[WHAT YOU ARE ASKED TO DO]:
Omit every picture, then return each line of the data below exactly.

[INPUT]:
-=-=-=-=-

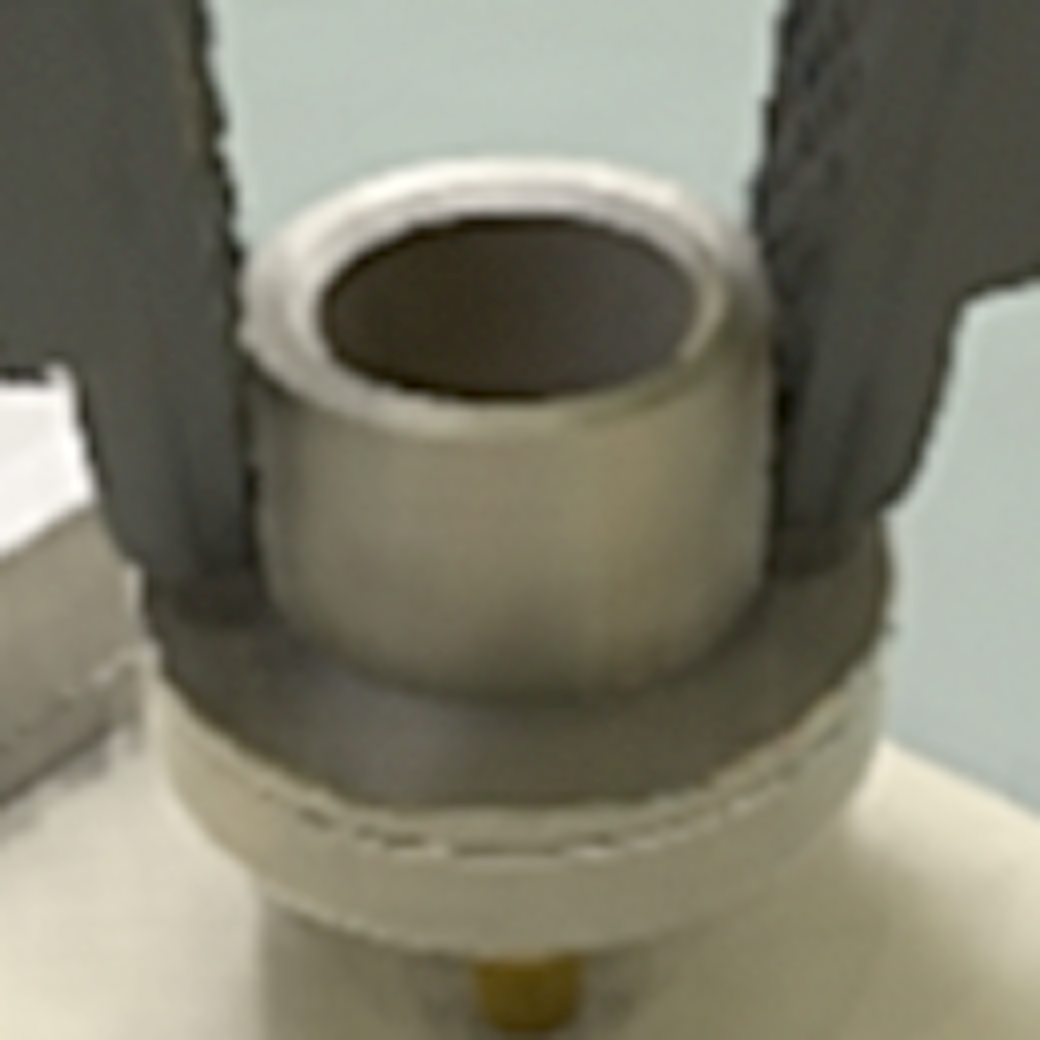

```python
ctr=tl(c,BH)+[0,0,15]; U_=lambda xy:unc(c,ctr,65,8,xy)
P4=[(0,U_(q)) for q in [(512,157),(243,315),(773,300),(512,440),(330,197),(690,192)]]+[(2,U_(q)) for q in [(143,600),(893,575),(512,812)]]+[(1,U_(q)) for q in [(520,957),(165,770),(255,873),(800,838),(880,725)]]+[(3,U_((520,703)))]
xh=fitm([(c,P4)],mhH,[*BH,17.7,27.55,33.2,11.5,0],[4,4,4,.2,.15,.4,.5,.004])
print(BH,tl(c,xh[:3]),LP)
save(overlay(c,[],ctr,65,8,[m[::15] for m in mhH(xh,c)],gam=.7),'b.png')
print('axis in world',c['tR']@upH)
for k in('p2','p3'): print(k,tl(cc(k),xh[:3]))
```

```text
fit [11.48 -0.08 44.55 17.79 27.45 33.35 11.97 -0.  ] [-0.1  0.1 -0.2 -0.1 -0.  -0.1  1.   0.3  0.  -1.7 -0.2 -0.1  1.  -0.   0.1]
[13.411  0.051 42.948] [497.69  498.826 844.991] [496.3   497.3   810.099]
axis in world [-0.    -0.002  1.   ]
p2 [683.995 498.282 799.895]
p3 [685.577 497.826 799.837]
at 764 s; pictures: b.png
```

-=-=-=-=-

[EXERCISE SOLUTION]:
```python
ctr=tl(c,BH)+[0,0,15]; U_=lambda xy:unc(c,ctr,65,8,xy)
P4=[(0,U_(q)) for q in [(512,157),(243,315),(773,300),(512,440),(330,197),(690,192)]]+[(2,U_(q)) for q in [(143,600),(893,575),(512,812)]]+[(1,U_(q)) for q in [(520,957),(165,770),(255,873),(800,838),(880,725)]]+[(3,U_((520,703)))]
xh=fitm([(c,P4)],mhH,[*BH,17.7,27.55,33.2,11.5,0],[4,4,4,.2,.15,.4,.5,.004])
print(BH,tl(c,xh[:3]),LP)
save(overlay(c,[],ctr,65,8,[m[::15] for m in mhH(xh,c)],gam=.7),'b.png')
print('axis in world',c['tR']@upH)
for k in('p2','p3'): print(k,tl(cc(k),xh[:3]))
```

```text
fit [11.48 -0.08 44.55 17.79 27.45 33.35 11.97 -0.  ] [-0.1  0.1 -0.2 -0.1 -0.  -0.1  1.   0.3  0.  -1.7 -0.2 -0.1  1.  -0.   0.1]
[13.411  0.051 42.948] [497.69  498.826 844.991] [496.3   497.3   810.099]
axis in world [-0.    -0.002  1.   ]
p2 [683.995 498.282 799.895]
p3 [685.577 497.826 799.837]
at 764 s; pictures: b.png
```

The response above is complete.